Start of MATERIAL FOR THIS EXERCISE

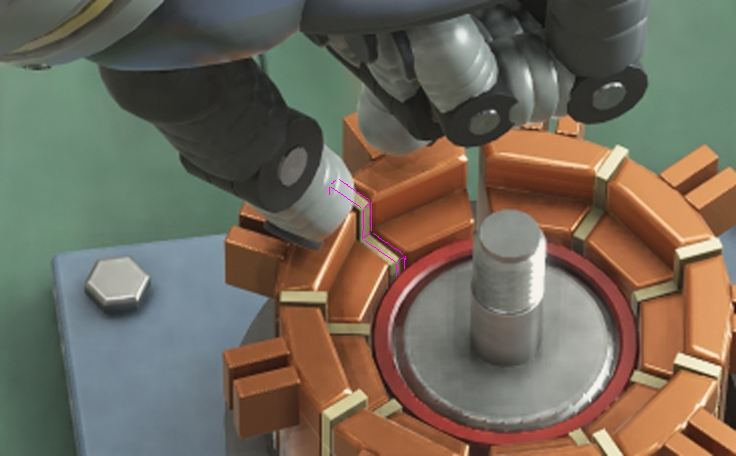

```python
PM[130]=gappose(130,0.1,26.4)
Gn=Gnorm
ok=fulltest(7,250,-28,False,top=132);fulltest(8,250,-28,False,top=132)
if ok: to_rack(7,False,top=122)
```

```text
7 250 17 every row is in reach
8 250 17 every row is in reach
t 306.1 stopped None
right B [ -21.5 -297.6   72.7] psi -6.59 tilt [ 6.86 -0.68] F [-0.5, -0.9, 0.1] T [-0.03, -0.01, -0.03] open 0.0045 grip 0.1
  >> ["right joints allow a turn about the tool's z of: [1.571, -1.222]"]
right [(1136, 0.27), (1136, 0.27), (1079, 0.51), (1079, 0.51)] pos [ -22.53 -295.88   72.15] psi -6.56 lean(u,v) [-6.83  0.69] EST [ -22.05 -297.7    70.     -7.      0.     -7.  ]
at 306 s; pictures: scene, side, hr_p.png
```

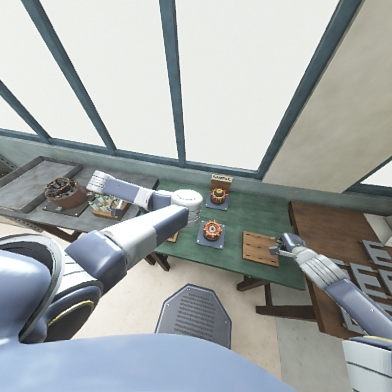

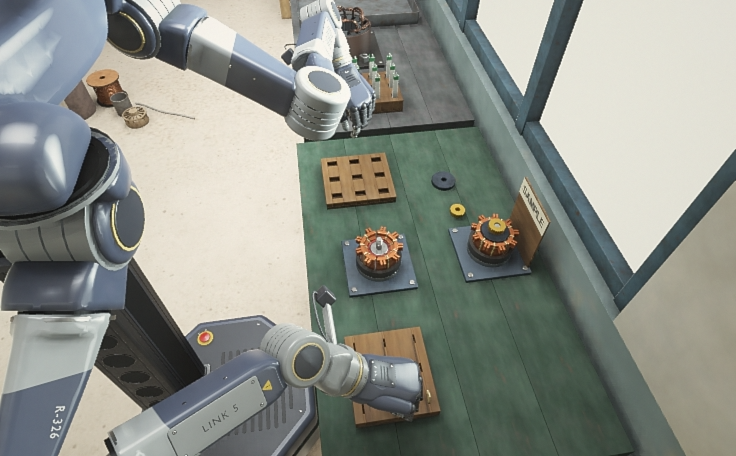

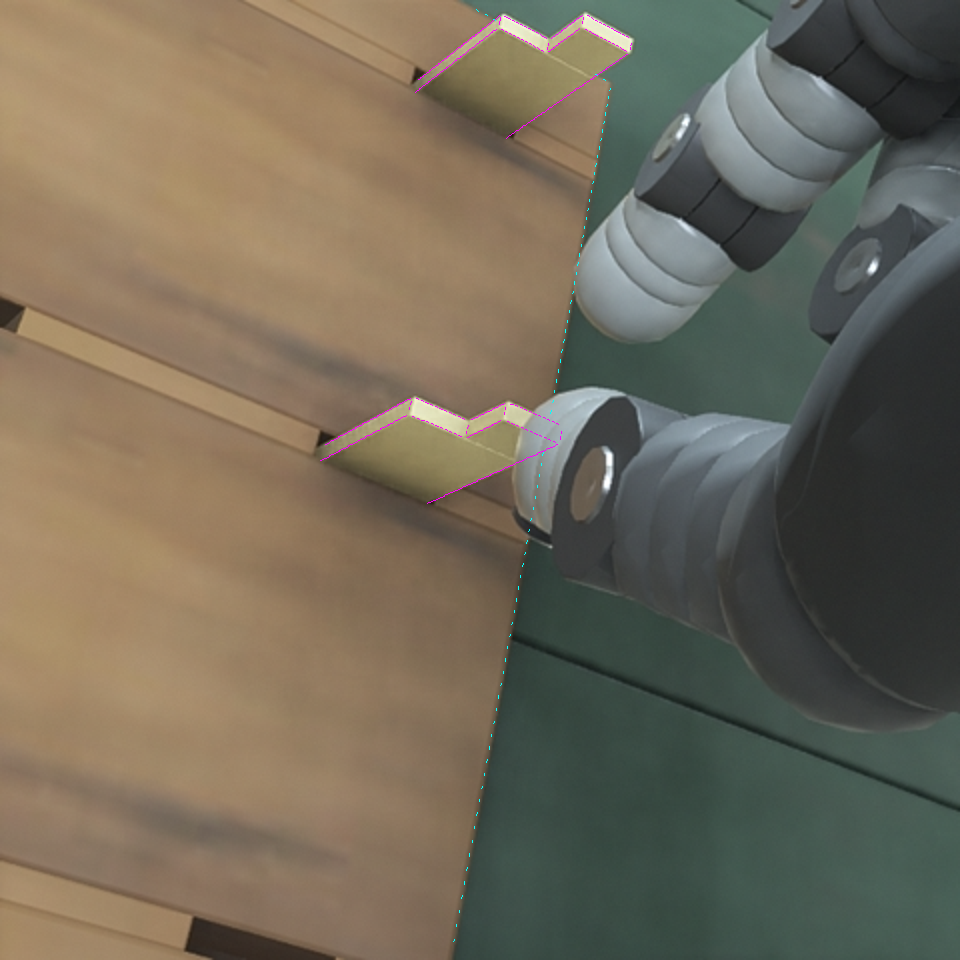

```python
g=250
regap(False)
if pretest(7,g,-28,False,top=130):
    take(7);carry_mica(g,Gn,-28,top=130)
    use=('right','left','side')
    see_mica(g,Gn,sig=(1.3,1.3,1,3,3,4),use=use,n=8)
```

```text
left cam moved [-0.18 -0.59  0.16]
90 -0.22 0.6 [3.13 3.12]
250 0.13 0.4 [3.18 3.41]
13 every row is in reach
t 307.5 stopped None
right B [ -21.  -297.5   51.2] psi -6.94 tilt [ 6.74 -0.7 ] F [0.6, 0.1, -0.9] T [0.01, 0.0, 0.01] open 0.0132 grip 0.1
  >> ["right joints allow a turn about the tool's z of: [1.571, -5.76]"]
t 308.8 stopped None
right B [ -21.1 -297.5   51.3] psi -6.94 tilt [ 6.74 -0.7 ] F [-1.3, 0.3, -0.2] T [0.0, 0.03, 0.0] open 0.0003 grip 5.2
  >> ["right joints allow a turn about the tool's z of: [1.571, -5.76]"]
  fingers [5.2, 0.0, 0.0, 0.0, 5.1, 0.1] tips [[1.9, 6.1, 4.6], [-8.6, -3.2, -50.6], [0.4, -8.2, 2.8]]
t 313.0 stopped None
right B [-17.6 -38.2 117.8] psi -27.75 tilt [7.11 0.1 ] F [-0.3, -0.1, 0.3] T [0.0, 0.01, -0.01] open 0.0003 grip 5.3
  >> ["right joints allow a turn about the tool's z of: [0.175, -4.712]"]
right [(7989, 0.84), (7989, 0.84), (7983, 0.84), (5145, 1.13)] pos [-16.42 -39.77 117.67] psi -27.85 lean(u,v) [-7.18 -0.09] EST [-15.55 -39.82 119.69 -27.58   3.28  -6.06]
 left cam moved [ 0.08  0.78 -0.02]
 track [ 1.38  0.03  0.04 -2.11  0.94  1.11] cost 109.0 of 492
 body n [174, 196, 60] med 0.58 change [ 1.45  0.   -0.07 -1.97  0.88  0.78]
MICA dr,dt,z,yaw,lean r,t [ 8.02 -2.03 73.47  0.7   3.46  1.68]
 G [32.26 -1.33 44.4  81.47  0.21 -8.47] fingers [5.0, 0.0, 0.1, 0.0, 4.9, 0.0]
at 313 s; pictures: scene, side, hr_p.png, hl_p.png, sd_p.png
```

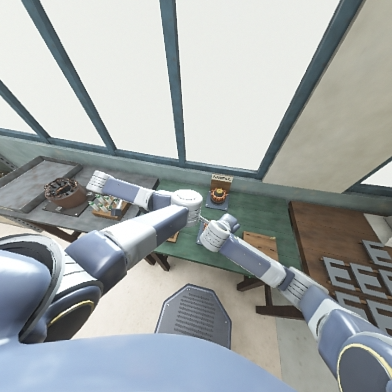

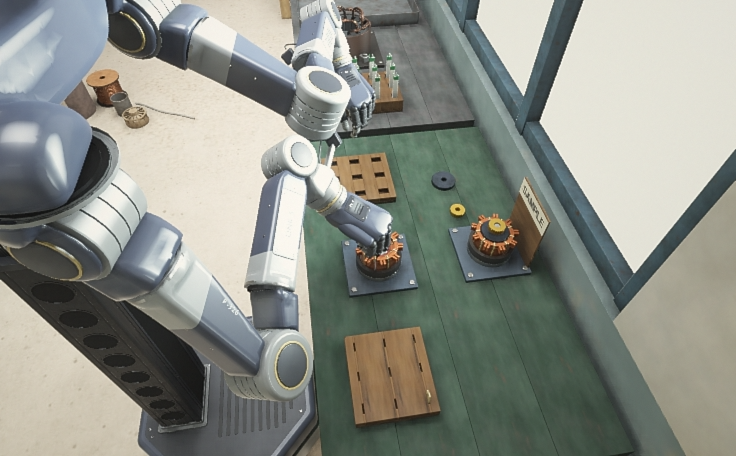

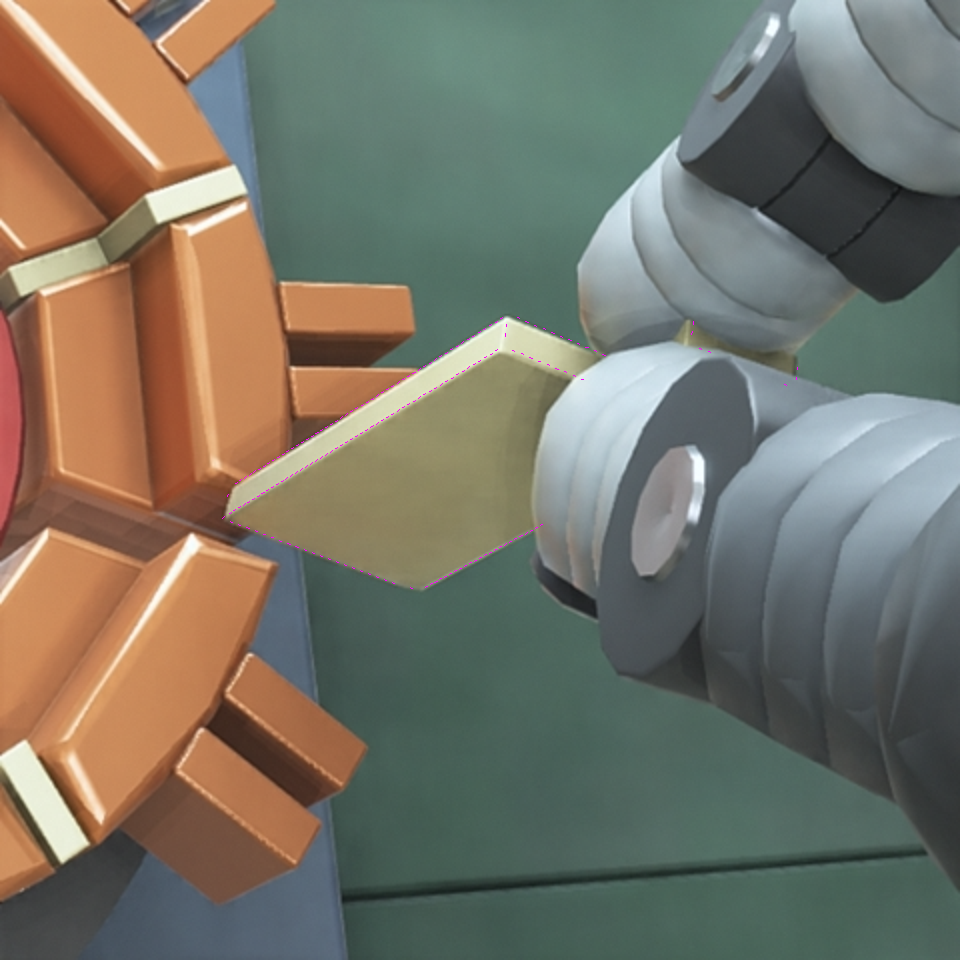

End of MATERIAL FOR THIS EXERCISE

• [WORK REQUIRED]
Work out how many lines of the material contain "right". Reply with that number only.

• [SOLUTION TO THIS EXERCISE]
11